Éditorial

Depuis mars 2018, c'est-à-dire depuis environ six mois, notre boîte à livres trône sur une des passerelles enjambant l'Yévrette. Au dire des habitants les plus proches, il n'est pas une seule fois possible de sortir sans voir au moins une personne penchée sur cette boîte à livres en se demandant sur quoi portera son choix.
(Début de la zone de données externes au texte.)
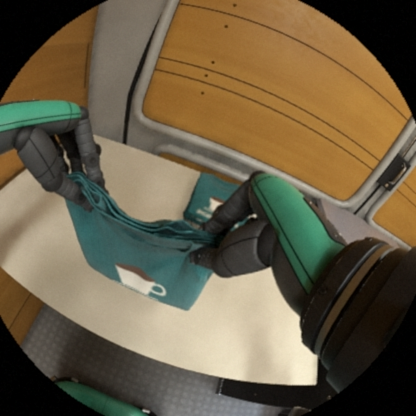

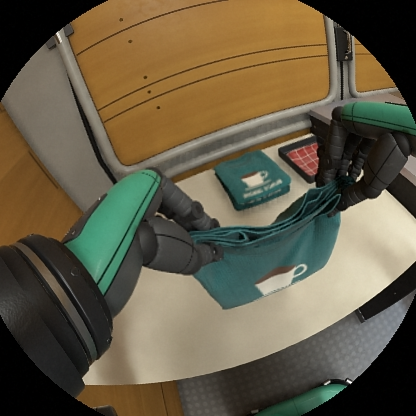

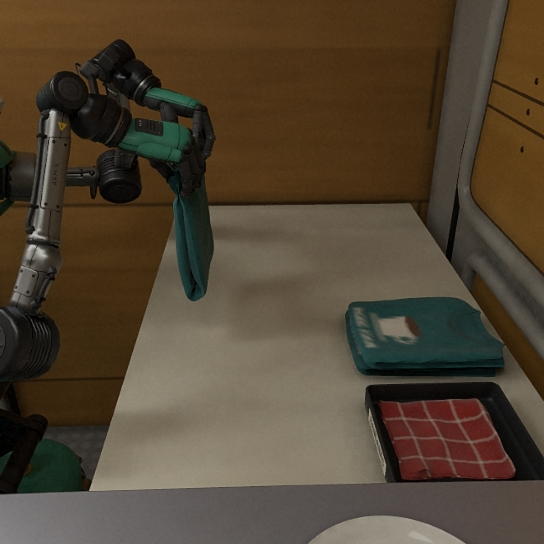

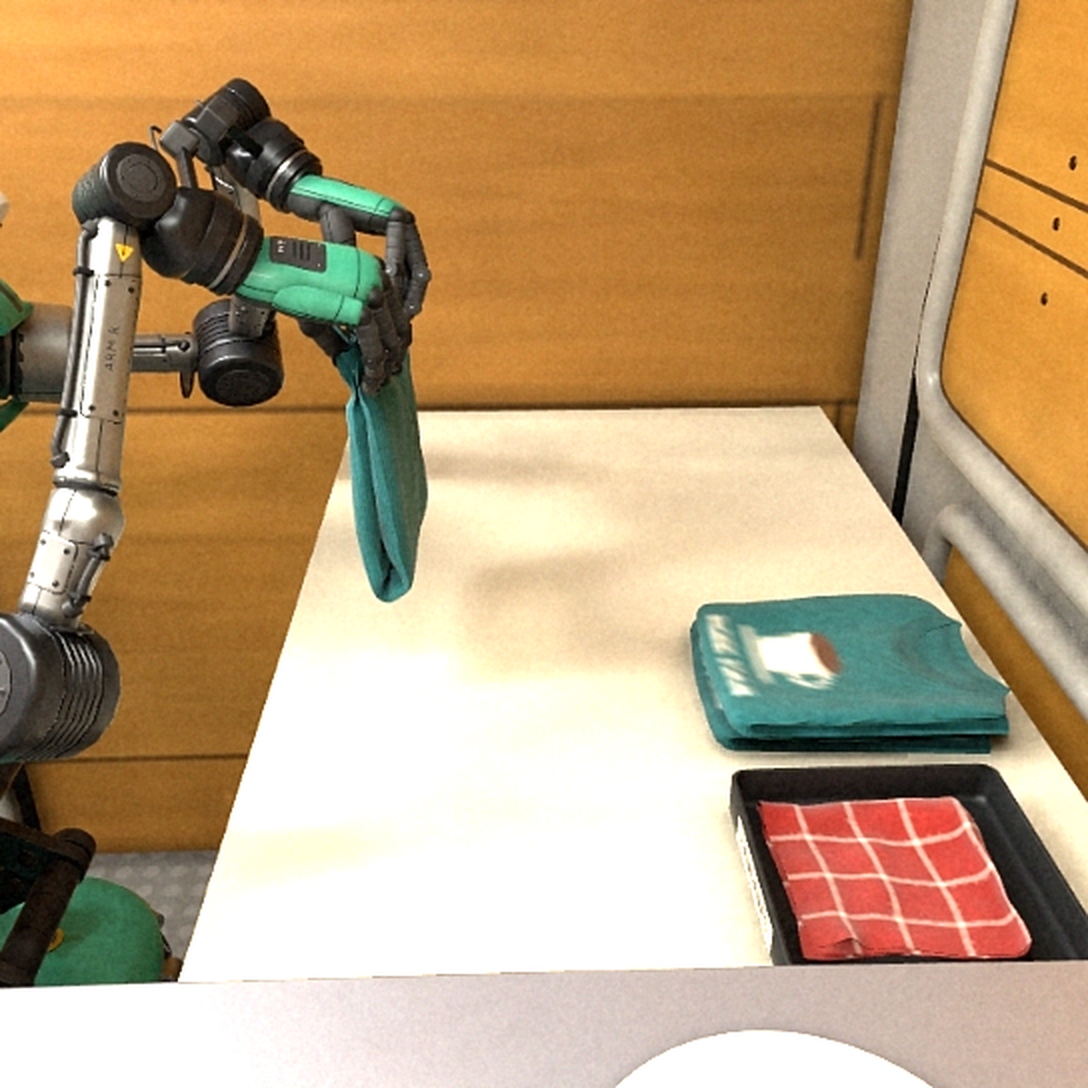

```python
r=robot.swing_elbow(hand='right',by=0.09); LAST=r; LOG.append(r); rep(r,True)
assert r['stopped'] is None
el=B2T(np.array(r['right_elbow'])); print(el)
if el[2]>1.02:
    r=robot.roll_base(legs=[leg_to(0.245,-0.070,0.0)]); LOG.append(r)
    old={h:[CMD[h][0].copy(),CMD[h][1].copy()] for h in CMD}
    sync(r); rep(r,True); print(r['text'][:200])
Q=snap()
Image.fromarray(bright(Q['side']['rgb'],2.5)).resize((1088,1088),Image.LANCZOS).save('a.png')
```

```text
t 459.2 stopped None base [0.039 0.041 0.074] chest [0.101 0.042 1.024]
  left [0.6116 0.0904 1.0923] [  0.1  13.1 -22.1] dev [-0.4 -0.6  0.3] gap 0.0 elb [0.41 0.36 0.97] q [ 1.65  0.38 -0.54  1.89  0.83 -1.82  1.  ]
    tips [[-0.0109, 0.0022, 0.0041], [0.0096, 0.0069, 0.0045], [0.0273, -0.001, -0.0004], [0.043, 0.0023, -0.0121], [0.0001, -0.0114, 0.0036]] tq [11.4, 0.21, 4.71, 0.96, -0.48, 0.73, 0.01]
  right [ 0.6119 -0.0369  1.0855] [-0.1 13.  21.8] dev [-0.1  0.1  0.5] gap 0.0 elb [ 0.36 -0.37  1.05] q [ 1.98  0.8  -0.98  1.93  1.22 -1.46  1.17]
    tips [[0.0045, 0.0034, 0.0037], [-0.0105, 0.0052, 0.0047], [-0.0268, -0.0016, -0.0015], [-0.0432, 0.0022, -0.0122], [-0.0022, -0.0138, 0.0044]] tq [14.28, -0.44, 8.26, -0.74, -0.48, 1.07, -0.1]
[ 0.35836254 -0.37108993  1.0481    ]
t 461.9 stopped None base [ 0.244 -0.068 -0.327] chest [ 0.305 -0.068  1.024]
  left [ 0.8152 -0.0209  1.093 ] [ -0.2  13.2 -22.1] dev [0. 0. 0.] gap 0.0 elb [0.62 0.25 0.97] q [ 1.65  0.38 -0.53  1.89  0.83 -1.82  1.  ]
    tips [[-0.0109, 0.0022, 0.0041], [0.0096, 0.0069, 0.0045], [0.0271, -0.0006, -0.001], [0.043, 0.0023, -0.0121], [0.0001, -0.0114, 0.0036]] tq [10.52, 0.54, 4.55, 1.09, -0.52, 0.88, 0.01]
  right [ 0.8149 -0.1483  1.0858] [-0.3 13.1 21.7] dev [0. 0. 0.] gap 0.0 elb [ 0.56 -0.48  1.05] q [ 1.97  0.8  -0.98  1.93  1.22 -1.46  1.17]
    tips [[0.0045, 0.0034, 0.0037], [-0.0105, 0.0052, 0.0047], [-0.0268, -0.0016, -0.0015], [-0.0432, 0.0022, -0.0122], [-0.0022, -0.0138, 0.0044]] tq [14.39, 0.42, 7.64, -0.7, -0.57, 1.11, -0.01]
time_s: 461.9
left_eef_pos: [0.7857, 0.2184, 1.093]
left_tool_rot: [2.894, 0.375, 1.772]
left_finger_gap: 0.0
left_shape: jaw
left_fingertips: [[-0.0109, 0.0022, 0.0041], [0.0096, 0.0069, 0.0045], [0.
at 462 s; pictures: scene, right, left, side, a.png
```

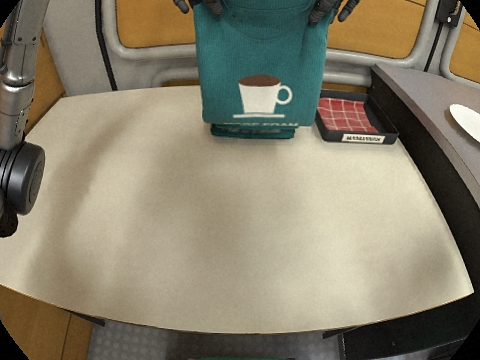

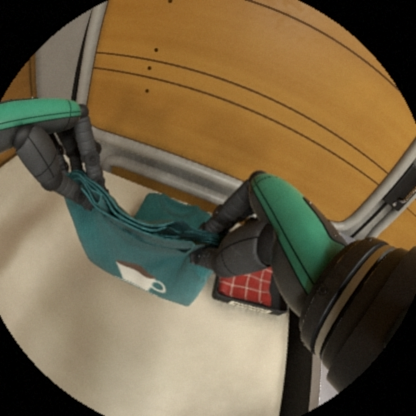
Et comme elle est toujours pleine (la boîte à livres, ça va sans dire mais ça va mieux en le disant), ce qui signifie que tout le monde joue le jeu, à savoir emprunter, mais aussi déposer ou reposer ce que l'on a emprunté, le choix est d'autant plus difficile entre les romans, les classiques, les revues, ou encore les compact disques, sans oublier le canard enchaîné qui, de par son nom, a toute sa place parmi ses coreligionnaires aquatiques au-dessus de l'Yévrette !

Dire que cette idée était bonne n'est qu'un doux euphémisme : la participation de tous à la vie de cette bibliothèque sans cesse renouvelée en est une preuve.

Mais, bien entendu, chaque médaille a son revers. Comme nous l'avions déjà constaté au cours de l'été 2011, à l'occasion de notre exposition "De l'art dans l'Yévrette", des petits malins s'étaient autorisé à basculer une œuvre au fond de la rivière. Amusement d'un soir, certes, mais qui ne peut ravir que des individus dont le quotient intellectuel doit au bas mot avoisiner celui du bulot en début de cuisson.

Et bien pour certains ouvrages de notre boîte à livres, il en va de même. Quelques-uns se sont retrouvés flottant au gré du courant, dans un magnifique déni de culture littéraire. Sont-ce les mêmes individus ? Nous ne le saurons jamais. A moins cette fois qu'ils aient voulu vérifier l'étanchéité des ouvrages en tombant sur le livre de Delphine Batho (Insoumise, Éditions Grasset) ou encore sur les chroniques de Sophia Aram !
Malgré ces quelques déconvenues, nous vous souhaitons une bonne rentrée et, comme une bonne nouvelle n'arrive jamais seule, la zone 30 tant réclamée dans notre quartier devrait voir le jour prochainement... promesse écrite de la mairie.